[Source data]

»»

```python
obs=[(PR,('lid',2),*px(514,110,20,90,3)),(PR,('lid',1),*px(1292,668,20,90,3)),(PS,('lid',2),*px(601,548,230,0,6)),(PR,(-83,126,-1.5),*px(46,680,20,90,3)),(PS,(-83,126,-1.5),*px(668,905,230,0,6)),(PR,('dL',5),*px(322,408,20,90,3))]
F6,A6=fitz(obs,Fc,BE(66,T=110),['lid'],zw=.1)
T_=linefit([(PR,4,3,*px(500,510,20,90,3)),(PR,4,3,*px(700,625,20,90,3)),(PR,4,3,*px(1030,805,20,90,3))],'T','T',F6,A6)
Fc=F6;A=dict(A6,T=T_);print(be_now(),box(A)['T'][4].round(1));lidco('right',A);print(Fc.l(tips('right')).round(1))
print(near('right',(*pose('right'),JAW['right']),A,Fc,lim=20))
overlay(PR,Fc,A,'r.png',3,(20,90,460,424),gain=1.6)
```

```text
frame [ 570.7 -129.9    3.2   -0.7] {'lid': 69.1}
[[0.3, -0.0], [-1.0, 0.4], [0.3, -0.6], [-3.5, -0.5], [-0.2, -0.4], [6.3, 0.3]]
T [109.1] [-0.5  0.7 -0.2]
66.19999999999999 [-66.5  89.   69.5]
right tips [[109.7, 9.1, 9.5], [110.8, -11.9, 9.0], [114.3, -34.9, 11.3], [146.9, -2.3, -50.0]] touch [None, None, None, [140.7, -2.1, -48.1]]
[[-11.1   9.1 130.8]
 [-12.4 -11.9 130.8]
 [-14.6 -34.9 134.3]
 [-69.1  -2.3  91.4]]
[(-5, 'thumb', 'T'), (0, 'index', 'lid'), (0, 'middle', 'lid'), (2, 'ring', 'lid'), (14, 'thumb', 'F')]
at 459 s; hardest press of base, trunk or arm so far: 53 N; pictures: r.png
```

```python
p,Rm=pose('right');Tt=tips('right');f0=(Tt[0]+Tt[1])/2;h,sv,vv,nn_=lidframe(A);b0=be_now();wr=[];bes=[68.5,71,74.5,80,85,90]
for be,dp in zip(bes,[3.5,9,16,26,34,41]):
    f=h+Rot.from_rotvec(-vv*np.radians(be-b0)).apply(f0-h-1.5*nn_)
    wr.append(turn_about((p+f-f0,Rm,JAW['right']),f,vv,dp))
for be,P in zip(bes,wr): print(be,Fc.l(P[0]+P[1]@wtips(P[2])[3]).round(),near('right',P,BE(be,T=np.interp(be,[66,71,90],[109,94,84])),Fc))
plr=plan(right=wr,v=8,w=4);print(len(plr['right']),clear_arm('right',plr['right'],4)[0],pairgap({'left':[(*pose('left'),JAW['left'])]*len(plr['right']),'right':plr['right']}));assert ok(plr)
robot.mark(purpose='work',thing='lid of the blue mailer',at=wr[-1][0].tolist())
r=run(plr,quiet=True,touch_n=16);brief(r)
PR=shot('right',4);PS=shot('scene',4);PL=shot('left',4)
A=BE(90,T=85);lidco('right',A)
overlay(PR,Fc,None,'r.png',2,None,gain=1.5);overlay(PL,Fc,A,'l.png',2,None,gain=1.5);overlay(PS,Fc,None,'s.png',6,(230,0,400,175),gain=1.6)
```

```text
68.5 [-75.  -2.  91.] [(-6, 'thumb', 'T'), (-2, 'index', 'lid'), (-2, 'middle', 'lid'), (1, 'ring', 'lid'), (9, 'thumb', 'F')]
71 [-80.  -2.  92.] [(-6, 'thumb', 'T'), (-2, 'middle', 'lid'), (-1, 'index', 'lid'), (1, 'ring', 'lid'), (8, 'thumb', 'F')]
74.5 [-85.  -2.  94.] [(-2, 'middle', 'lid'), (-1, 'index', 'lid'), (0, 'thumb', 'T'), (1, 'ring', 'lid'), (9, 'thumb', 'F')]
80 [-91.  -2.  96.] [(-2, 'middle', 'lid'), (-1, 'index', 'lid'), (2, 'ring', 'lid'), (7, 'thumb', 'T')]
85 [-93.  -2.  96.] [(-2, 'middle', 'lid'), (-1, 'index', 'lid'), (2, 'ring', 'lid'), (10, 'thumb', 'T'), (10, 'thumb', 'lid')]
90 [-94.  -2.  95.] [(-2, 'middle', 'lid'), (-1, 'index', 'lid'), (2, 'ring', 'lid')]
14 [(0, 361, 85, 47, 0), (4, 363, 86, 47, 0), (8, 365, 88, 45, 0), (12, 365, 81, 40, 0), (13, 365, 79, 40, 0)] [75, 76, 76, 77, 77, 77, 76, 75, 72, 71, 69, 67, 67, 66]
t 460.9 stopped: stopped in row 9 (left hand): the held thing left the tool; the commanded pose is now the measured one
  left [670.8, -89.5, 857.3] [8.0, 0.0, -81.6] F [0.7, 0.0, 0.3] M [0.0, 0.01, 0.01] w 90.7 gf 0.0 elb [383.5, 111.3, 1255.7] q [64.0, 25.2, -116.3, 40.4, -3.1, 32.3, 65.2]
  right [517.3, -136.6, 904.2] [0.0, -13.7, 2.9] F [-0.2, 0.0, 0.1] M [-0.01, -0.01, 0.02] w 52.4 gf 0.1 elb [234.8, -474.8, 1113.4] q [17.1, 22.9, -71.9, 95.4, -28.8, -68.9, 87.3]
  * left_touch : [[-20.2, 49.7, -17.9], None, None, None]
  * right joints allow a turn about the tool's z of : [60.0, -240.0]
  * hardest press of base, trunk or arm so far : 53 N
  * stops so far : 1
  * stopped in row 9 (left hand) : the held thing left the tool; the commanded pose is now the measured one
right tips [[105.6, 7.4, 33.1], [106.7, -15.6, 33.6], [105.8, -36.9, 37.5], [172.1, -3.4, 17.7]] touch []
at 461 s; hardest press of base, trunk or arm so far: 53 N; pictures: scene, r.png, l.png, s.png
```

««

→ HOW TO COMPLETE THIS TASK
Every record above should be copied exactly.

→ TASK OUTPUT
```python
obs=[(PR,('lid',2),*px(514,110,20,90,3)),(PR,('lid',1),*px(1292,668,20,90,3)),(PS,('lid',2),*px(601,548,230,0,6)),(PR,(-83,126,-1.5),*px(46,680,20,90,3)),(PS,(-83,126,-1.5),*px(668,905,230,0,6)),(PR,('dL',5),*px(322,408,20,90,3))]
F6,A6=fitz(obs,Fc,BE(66,T=110),['lid'],zw=.1)
T_=linefit([(PR,4,3,*px(500,510,20,90,3)),(PR,4,3,*px(700,625,20,90,3)),(PR,4,3,*px(1030,805,20,90,3))],'T','T',F6,A6)
Fc=F6;A=dict(A6,T=T_);print(be_now(),box(A)['T'][4].round(1));lidco('right',A);print(Fc.l(tips('right')).round(1))
print(near('right',(*pose('right'),JAW['right']),A,Fc,lim=20))
overlay(PR,Fc,A,'r.png',3,(20,90,460,424),gain=1.6)
```

```text
frame [ 570.7 -129.9    3.2   -0.7] {'lid': 69.1}
[[0.3, -0.0], [-1.0, 0.4], [0.3, -0.6], [-3.5, -0.5], [-0.2, -0.4], [6.3, 0.3]]
T [109.1] [-0.5  0.7 -0.2]
66.19999999999999 [-66.5  89.   69.5]
right tips [[109.7, 9.1, 9.5], [110.8, -11.9, 9.0], [114.3, -34.9, 11.3], [146.9, -2.3, -50.0]] touch [None, None, None, [140.7, -2.1, -48.1]]
[[-11.1   9.1 130.8]
 [-12.4 -11.9 130.8]
 [-14.6 -34.9 134.3]
 [-69.1  -2.3  91.4]]
[(-5, 'thumb', 'T'), (0, 'index', 'lid'), (0, 'middle', 'lid'), (2, 'ring', 'lid'), (14, 'thumb', 'F')]
at 459 s; hardest press of base, trunk or arm so far: 53 N; pictures: r.png
```

```python
p,Rm=pose('right');Tt=tips('right');f0=(Tt[0]+Tt[1])/2;h,sv,vv,nn_=lidframe(A);b0=be_now();wr=[];bes=[68.5,71,74.5,80,85,90]
for be,dp in zip(bes,[3.5,9,16,26,34,41]):
    f=h+Rot.from_rotvec(-vv*np.radians(be-b0)).apply(f0-h-1.5*nn_)
    wr.append(turn_about((p+f-f0,Rm,JAW['right']),f,vv,dp))
for be,P in zip(bes,wr): print(be,Fc.l(P[0]+P[1]@wtips(P[2])[3]).round(),near('right',P,BE(be,T=np.interp(be,[66,71,90],[109,94,84])),Fc))
plr=plan(right=wr,v=8,w=4);print(len(plr['right']),clear_arm('right',plr['right'],4)[0],pairgap({'left':[(*pose('left'),JAW['left'])]*len(plr['right']),'right':plr['right']}));assert ok(plr)
robot.mark(purpose='work',thing='lid of the blue mailer',at=wr[-1][0].tolist())
r=run(plr,quiet=True,touch_n=16);brief(r)
PR=shot('right',4);PS=shot('scene',4);PL=shot('left',4)
A=BE(90,T=85);lidco('right',A)
overlay(PR,Fc,None,'r.png',2,None,gain=1.5);overlay(PL,Fc,A,'l.png',2,None,gain=1.5);overlay(PS,Fc,None,'s.png',6,(230,0,400,175),gain=1.6)
```

```text
68.5 [-75.  -2.  91.] [(-6, 'thumb', 'T'), (-2, 'index', 'lid'), (-2, 'middle', 'lid'), (1, 'ring', 'lid'), (9, 'thumb', 'F')]
71 [-80.  -2.  92.] [(-6, 'thumb', 'T'), (-2, 'middle', 'lid'), (-1, 'index', 'lid'), (1, 'ring', 'lid'), (8, 'thumb', 'F')]
74.5 [-85.  -2.  94.] [(-2, 'middle', 'lid'), (-1, 'index', 'lid'), (0, 'thumb', 'T'), (1, 'ring', 'lid'), (9, 'thumb', 'F')]
80 [-91.  -2.  96.] [(-2, 'middle', 'lid'), (-1, 'index', 'lid'), (2, 'ring', 'lid'), (7, 'thumb', 'T')]
85 [-93.  -2.  96.] [(-2, 'middle', 'lid'), (-1, 'index', 'lid'), (2, 'ring', 'lid'), (10, 'thumb', 'T'), (10, 'thumb', 'lid')]
90 [-94.  -2.  95.] [(-2, 'middle', 'lid'), (-1, 'index', 'lid'), (2, 'ring', 'lid')]
14 [(0, 361, 85, 47, 0), (4, 363, 86, 47, 0), (8, 365, 88, 45, 0), (12, 365, 81, 40, 0), (13, 365, 79, 40, 0)] [75, 76, 76, 77, 77, 77, 76, 75, 72, 71, 69, 67, 67, 66]
t 460.9 stopped: stopped in row 9 (left hand): the held thing left the tool; the commanded pose is now the measured one
  left [670.8, -89.5, 857.3] [8.0, 0.0, -81.6] F [0.7, 0.0, 0.3] M [0.0, 0.01, 0.01] w 90.7 gf 0.0 elb [383.5, 111.3, 1255.7] q [64.0, 25.2, -116.3, 40.4, -3.1, 32.3, 65.2]
  right [517.3, -136.6, 904.2] [0.0, -13.7, 2.9] F [-0.2, 0.0, 0.1] M [-0.01, -0.01, 0.02] w 52.4 gf 0.1 elb [234.8, -474.8, 1113.4] q [17.1, 22.9, -71.9, 95.4, -28.8, -68.9, 87.3]
  * left_touch : [[-20.2, 49.7, -17.9], None, None, None]
  * right joints allow a turn about the tool's z of : [60.0, -240.0]
  * hardest press of base, trunk or arm so far : 53 N
  * stops so far : 1
  * stopped in row 9 (left hand) : the held thing left the tool; the commanded pose is now the measured one
right tips [[105.6, 7.4, 33.1], [106.7, -15.6, 33.6], [105.8, -36.9, 37.5], [172.1, -3.4, 17.7]] touch []
at 461 s; hardest press of base, trunk or arm so far: 53 N; pictures: scene, r.png, l.png, s.png
```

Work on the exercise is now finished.